Он помолчал, зевнул, покрестил лохматый рот в темноте: «О господи, спаси и помилуй!» – и вдруг обиделся за свой способ путешествия:
– Ехал бы на пароходе, коли дожжа боишься.
Я слышу смутный, борющийся шум в ночной темноте, заполненной все тем же настойчивым, как будто негромким, но все покрывающим влажным шепотом. Шум пароходных колес старается пробиться сквозь неумирающий шепот дождя, то замирает, обессиливая, то вырастает совсем близко, должно быть идет против, посредине реки.
Ярко освещенная зала, пианино, лакеи, звеня посудой, подают на белоснежных скатертях, сдержанный говор чисто, изящно одетых господ, и разговор умный, о высоких материях, как будто за окнами кают нет ни дождя, ни темени непроглядной ночи.
– Дед, ты бил свою жену?
Он не удивляется.
– О-охо-хо, прости господи!.. Две у меня их было, царство небесное.
– Хорошо жили?
– Жили, как все православные, ничего, дай бог всякому… Не без того, когда и поучишь…
– Кулаками?
– Как придется. Иной за волосья оттаскаешь, иной по затылку дашь. Бабу держи в строгости, либо она тебя, либо ты ее, – середки нету.

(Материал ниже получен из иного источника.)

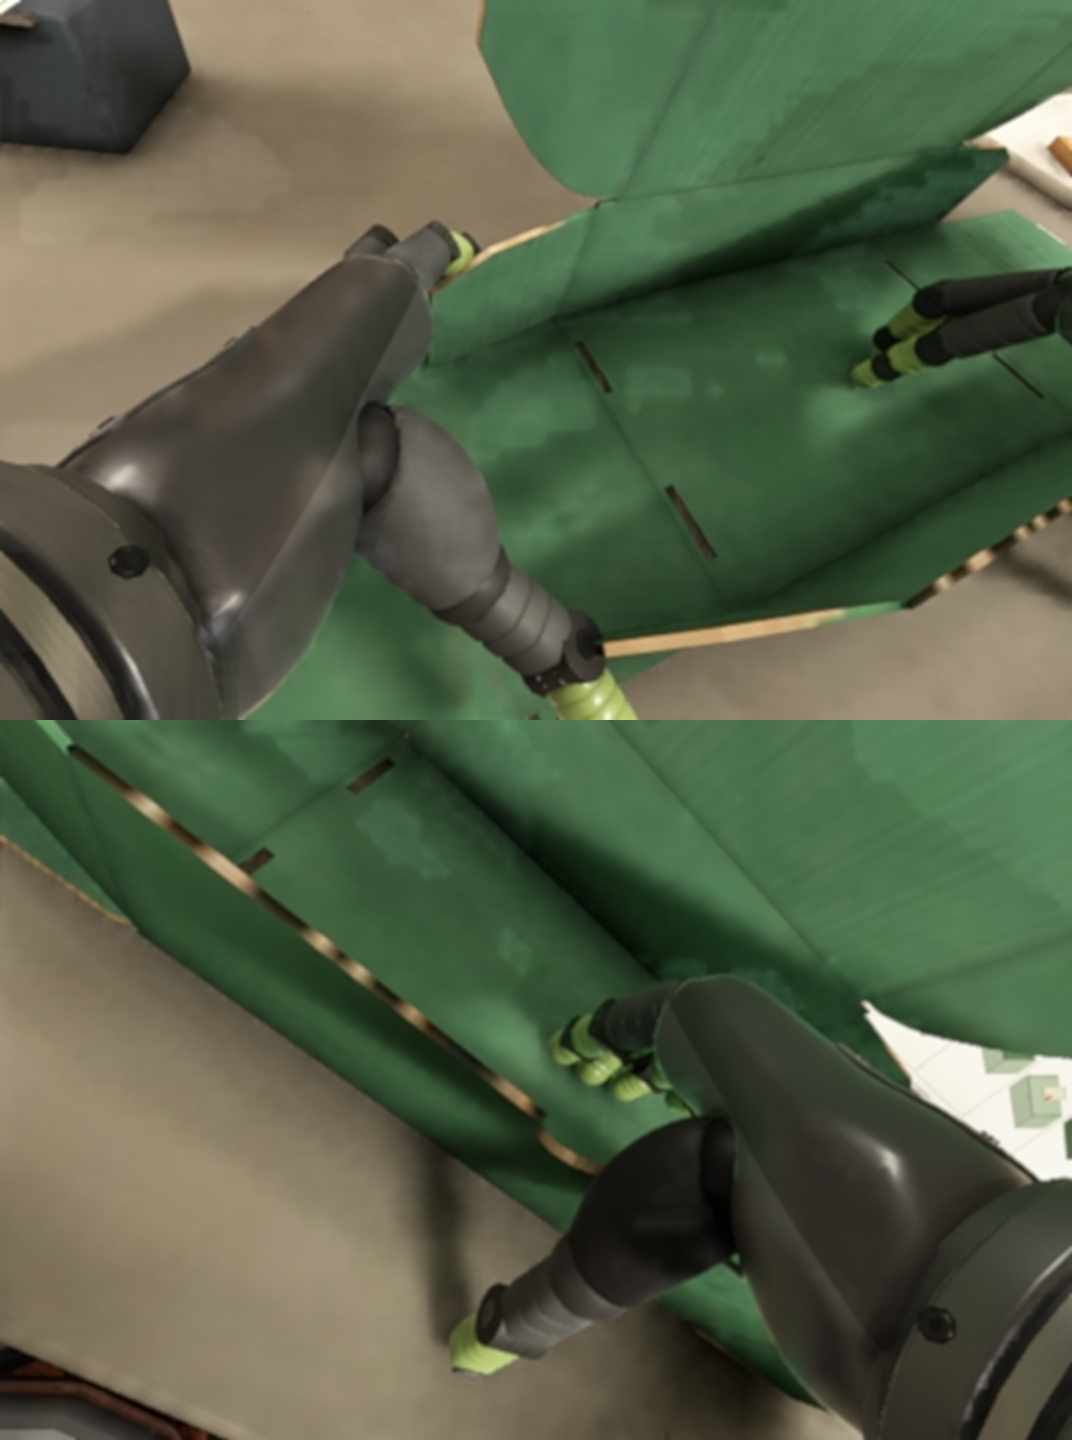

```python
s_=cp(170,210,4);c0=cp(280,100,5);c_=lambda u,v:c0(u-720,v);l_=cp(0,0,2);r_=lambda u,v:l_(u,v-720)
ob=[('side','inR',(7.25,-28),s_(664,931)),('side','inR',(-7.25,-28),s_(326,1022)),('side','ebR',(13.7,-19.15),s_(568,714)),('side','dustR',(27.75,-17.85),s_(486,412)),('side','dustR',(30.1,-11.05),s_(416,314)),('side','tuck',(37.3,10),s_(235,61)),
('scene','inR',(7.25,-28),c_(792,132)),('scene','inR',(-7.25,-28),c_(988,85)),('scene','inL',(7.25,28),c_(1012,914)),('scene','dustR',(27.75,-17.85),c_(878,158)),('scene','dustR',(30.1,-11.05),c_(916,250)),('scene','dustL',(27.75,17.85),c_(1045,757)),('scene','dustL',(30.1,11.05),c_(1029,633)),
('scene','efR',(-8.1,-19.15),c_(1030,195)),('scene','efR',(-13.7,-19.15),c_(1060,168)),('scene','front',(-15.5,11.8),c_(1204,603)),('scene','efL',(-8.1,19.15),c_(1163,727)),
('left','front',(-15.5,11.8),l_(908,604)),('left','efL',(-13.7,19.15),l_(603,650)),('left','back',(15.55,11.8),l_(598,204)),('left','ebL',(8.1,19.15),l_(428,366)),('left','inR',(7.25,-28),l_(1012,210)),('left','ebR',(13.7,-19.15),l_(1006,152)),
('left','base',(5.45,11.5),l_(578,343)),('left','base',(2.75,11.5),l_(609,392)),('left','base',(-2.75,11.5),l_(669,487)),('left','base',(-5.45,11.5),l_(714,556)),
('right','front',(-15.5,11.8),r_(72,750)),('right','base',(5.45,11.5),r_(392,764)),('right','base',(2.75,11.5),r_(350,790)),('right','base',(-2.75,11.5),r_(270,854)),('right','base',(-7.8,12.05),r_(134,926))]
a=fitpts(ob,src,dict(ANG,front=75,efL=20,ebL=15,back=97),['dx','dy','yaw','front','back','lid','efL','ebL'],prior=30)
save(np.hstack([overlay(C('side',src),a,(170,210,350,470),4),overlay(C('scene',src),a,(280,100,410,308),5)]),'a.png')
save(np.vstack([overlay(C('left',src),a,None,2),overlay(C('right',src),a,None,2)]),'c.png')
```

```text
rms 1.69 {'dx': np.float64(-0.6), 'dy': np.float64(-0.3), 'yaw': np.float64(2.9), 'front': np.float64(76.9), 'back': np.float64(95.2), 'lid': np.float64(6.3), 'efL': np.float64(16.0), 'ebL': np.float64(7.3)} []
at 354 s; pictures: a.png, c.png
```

Шум пароходных колес потонул, и все тот же торопливо ищущий, монотонный шепот и бормотанье над брезентом.
– А дети с тобой?
Старик засмеялся в темноте.
– Со мной тесно. В лодке живу.
– Как в лодке?
– В лодке. Тут у меня и дом, тут у меня и церковь, отседа и на погост отволокут. Осьмнадцатый год пошел.
– А дети?
– Кои померли, сына в Сибирь угнали, дочь в Донщину убегла с казаком, замужем теперича там, а я на воде так и живу. Рыбки наловишь, вот и сыт, а то господа, тесно им дома наедаться, так на ту сторону, в горы отвожу, там наедятся, аж брюхо на аршин отвиснет. Мне что…
– А зимой?
– А зимой у старушки у одной в клети живу. Чего подсоблю ей, дровишек поколю, рыбки ей сушеной на зиму заготовлю, – вот и живу. Мне что, я свое прожил, теперь, собственно, без дела на сем свете, дожидаюсь… Лодку сыну, завещание сделал, ежели как возворотится…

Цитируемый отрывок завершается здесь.